In 1837 he arrived in Tonga and, although initially refused landing, he returned in 1842 to celebrate the first mass on the tiny island of Pangaimotu. If Tonga at first played hard to get with respect to the Christian missionaries, which were spearheaded by the Wesleyan Missionary Society of the Methodist Church in addition to the Catholics, their resistance did not last long past 1851 with the conversion of the King of Tonga.

Today Tonga is about as Christian as any society can get and, as a consequence, I wanted to go to this place where strangers could arrive telling a story that was so convincing that the locals abandoned their own beliefs in favour of the white man’s God.

I arrived in Tonga on a Saturday, a bustling if laid-back smattering of coral-fringed islands. Come Sunday, however, it was like being in a silent movie being played at quarter speed: there was little noise and virtually all activity ground to a halt. In fact, the only place that produced significant amounts of human-propogated sound was the nearby Catholic church. As large a church as I have seen on the inside, it had enough room for two garrisons of God’s soldiers.

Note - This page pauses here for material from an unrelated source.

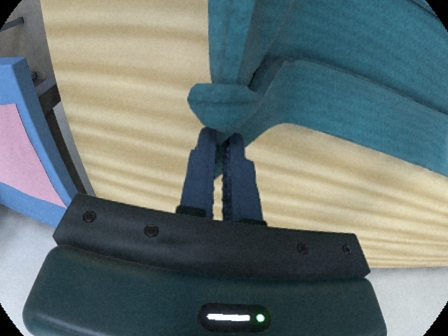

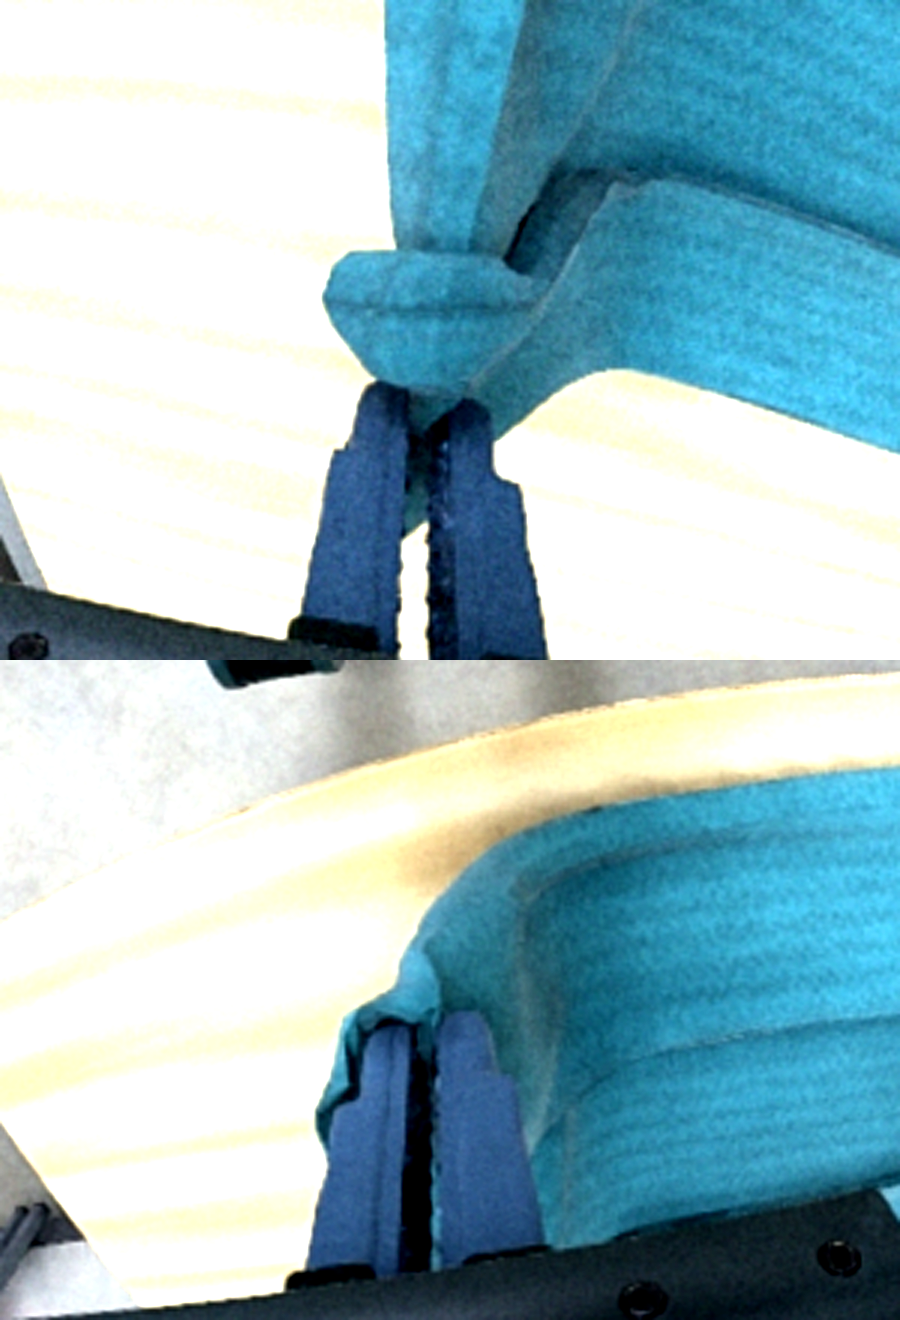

        The next day I went out to Pangaimotu Island, the place where Bishop Pompallier celebrated the first mass in the islands; the exact spot being marked by a white cross. This was an idyllic wee place, all coconut palms and white sandy beach, with the odd shipwreck as testimony to the dangers of its coral reef. The great thing about Pangaimotu is that there is a bar-cum-restaurant-cum-resort that would have been more at home in
Pirates of the Caribbean than any notion of a desert island, and a highly Christian one at that. The pier was a clutter of wood – held together in parts by bits of ship rope – the floor of the bar was sand, and the roof covered in palm leaves. I half-expected Johnny Depp to swagger up doing his Keith Richards impersonation. The beer flowed, the music was loud, the food was excellent and, I daresay, that at least some of the couples had been engaging in illicit sex. It seemed a weird juxtaposition to have this icon of decadence and debauchery but a few metres from Bishop Pompallier’s cross. Though, in fairness to the Tongans, they were mainly catering for Palangi guests who struggled to live up to the Christian dictates of their Tongan hosts.

        Darwin did not stop in Tonga. Had he done so, I think it unlikely the locals would have welcomed his “story” with the same enthusiasm that they have come to embrace the Christian one. When I eventually managed to get my
Palangi butt out of there, reluctantly it must be said, I was left not knowing whether the Tongans were especially gullible or astute. One thing about the Christian religion as practiced by the Tongans is that it gives them a uniformly high moral code to live their lives by: and you’d have to go a long way to find a nicer group of people than the Tongans.